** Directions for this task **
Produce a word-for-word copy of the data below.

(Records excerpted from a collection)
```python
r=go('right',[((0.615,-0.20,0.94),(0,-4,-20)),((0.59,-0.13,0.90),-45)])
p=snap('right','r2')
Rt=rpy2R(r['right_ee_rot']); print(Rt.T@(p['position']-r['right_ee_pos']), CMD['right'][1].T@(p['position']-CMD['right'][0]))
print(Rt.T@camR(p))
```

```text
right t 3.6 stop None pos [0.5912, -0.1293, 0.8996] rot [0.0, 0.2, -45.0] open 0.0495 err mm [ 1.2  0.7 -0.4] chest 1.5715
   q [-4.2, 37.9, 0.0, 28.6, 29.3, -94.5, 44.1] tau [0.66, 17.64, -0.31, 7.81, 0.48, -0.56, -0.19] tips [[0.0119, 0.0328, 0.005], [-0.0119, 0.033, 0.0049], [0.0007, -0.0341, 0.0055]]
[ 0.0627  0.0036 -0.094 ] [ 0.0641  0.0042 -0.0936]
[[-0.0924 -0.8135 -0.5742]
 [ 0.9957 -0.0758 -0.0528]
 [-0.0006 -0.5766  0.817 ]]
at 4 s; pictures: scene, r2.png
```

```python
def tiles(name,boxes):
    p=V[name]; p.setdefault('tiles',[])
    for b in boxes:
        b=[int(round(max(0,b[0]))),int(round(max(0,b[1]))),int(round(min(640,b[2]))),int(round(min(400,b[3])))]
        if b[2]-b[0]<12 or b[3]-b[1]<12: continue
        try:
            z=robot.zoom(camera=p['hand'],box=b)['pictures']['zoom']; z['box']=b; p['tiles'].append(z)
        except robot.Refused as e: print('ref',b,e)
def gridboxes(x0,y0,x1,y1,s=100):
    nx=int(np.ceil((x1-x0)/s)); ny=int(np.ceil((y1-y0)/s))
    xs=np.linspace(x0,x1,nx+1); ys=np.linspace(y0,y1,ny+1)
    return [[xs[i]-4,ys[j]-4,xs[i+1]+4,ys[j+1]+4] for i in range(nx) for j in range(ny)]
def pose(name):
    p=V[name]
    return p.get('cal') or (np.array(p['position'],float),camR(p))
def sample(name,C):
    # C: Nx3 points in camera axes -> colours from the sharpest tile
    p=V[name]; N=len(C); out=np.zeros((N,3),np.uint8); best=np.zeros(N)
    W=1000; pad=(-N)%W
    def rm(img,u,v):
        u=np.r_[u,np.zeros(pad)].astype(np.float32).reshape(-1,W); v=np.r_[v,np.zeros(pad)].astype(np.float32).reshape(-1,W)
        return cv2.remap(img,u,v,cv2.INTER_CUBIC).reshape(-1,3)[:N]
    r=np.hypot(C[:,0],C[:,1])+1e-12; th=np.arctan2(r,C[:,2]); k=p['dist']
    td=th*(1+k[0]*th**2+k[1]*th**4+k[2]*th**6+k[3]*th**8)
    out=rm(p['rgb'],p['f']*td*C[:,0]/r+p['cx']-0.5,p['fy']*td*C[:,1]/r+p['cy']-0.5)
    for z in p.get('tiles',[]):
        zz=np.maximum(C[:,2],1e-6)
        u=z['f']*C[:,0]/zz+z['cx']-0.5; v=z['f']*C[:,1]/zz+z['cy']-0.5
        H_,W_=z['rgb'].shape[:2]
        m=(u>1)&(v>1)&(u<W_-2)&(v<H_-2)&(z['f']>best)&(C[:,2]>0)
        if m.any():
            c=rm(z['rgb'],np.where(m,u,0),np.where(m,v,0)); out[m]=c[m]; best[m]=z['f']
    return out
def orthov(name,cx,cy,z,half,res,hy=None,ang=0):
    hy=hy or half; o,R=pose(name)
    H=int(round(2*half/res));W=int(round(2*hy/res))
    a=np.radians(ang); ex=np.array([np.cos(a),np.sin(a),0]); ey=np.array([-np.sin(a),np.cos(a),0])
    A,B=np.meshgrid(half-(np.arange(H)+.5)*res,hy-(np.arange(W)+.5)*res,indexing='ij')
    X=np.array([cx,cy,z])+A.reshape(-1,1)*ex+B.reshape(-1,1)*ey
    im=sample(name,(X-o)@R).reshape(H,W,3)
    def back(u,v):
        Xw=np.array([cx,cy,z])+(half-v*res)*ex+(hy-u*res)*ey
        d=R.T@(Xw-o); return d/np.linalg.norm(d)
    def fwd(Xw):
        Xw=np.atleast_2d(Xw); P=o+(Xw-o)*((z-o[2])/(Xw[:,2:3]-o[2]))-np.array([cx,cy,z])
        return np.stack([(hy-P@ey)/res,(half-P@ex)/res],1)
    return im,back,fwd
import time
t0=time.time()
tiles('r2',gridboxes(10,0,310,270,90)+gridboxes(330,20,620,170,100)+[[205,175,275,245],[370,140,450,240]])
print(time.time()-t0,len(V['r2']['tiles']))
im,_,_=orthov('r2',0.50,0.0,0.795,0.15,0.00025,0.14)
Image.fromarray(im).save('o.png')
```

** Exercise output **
```python
r=go('right',[((0.615,-0.20,0.94),(0,-4,-20)),((0.59,-0.13,0.90),-45)])
p=snap('right','r2')
Rt=rpy2R(r['right_ee_rot']); print(Rt.T@(p['position']-r['right_ee_pos']), CMD['right'][1].T@(p['position']-CMD['right'][0]))
print(Rt.T@camR(p))
```

```text
right t 3.6 stop None pos [0.5912, -0.1293, 0.8996] rot [0.0, 0.2, -45.0] open 0.0495 err mm [ 1.2  0.7 -0.4] chest 1.5715
   q [-4.2, 37.9, 0.0, 28.6, 29.3, -94.5, 44.1] tau [0.66, 17.64, -0.31, 7.81, 0.48, -0.56, -0.19] tips [[0.0119, 0.0328, 0.005], [-0.0119, 0.033, 0.0049], [0.0007, -0.0341, 0.0055]]
[ 0.0627  0.0036 -0.094 ] [ 0.0641  0.0042 -0.0936]
[[-0.0924 -0.8135 -0.5742]
 [ 0.9957 -0.0758 -0.0528]
 [-0.0006 -0.5766  0.817 ]]
at 4 s; pictures: scene, r2.png
```

```python
def tiles(name,boxes):
    p=V[name]; p.setdefault('tiles',[])
    for b in boxes:
        b=[int(round(max(0,b[0]))),int(round(max(0,b[1]))),int(round(min(640,b[2]))),int(round(min(400,b[3])))]
        if b[2]-b[0]<12 or b[3]-b[1]<12: continue
        try:
            z=robot.zoom(camera=p['hand'],box=b)['pictures']['zoom']; z['box']=b; p['tiles'].append(z)
        except robot.Refused as e: print('ref',b,e)
def gridboxes(x0,y0,x1,y1,s=100):
    nx=int(np.ceil((x1-x0)/s)); ny=int(np.ceil((y1-y0)/s))
    xs=np.linspace(x0,x1,nx+1); ys=np.linspace(y0,y1,ny+1)
    return [[xs[i]-4,ys[j]-4,xs[i+1]+4,ys[j+1]+4] for i in range(nx) for j in range(ny)]
def pose(name):
    p=V[name]
    return p.get('cal') or (np.array(p['position'],float),camR(p))
def sample(name,C):
    # C: Nx3 points in camera axes -> colours from the sharpest tile
    p=V[name]; N=len(C); out=np.zeros((N,3),np.uint8); best=np.zeros(N)
    W=1000; pad=(-N)%W
    def rm(img,u,v):
        u=np.r_[u,np.zeros(pad)].astype(np.float32).reshape(-1,W); v=np.r_[v,np.zeros(pad)].astype(np.float32).reshape(-1,W)
        return cv2.remap(img,u,v,cv2.INTER_CUBIC).reshape(-1,3)[:N]
    r=np.hypot(C[:,0],C[:,1])+1e-12; th=np.arctan2(r,C[:,2]); k=p['dist']
    td=th*(1+k[0]*th**2+k[1]*th**4+k[2]*th**6+k[3]*th**8)
    out=rm(p['rgb'],p['f']*td*C[:,0]/r+p['cx']-0.5,p['fy']*td*C[:,1]/r+p['cy']-0.5)
    for z in p.get('tiles',[]):
        zz=np.maximum(C[:,2],1e-6)
        u=z['f']*C[:,0]/zz+z['cx']-0.5; v=z['f']*C[:,1]/zz+z['cy']-0.5
        H_,W_=z['rgb'].shape[:2]
        m=(u>1)&(v>1)&(u<W_-2)&(v<H_-2)&(z['f']>best)&(C[:,2]>0)
        if m.any():
            c=rm(z['rgb'],np.where(m,u,0),np.where(m,v,0)); out[m]=c[m]; best[m]=z['f']
    return out
def orthov(name,cx,cy,z,half,res,hy=None,ang=0):
    hy=hy or half; o,R=pose(name)
    H=int(round(2*half/res));W=int(round(2*hy/res))
    a=np.radians(ang); ex=np.array([np.cos(a),np.sin(a),0]); ey=np.array([-np.sin(a),np.cos(a),0])
    A,B=np.meshgrid(half-(np.arange(H)+.5)*res,hy-(np.arange(W)+.5)*res,indexing='ij')
    X=np.array([cx,cy,z])+A.reshape(-1,1)*ex+B.reshape(-1,1)*ey
    im=sample(name,(X-o)@R).reshape(H,W,3)
    def back(u,v):
        Xw=np.array([cx,cy,z])+(half-v*res)*ex+(hy-u*res)*ey
        d=R.T@(Xw-o); return d/np.linalg.norm(d)
    def fwd(Xw):
        Xw=np.atleast_2d(Xw); P=o+(Xw-o)*((z-o[2])/(Xw[:,2:3]-o[2]))-np.array([cx,cy,z])
        return np.stack([(hy-P@ey)/res,(half-P@ex)/res],1)
    return im,back,fwd
import time
t0=time.time()
tiles('r2',gridboxes(10,0,310,270,90)+gridboxes(330,20,620,170,100)+[[205,175,275,245],[370,140,450,240]])
print(time.time()-t0,len(V['r2']['tiles']))
im,_,_=orthov('r2',0.50,0.0,0.795,0.15,0.00025,0.14)
Image.fromarray(im).save('o.png')
```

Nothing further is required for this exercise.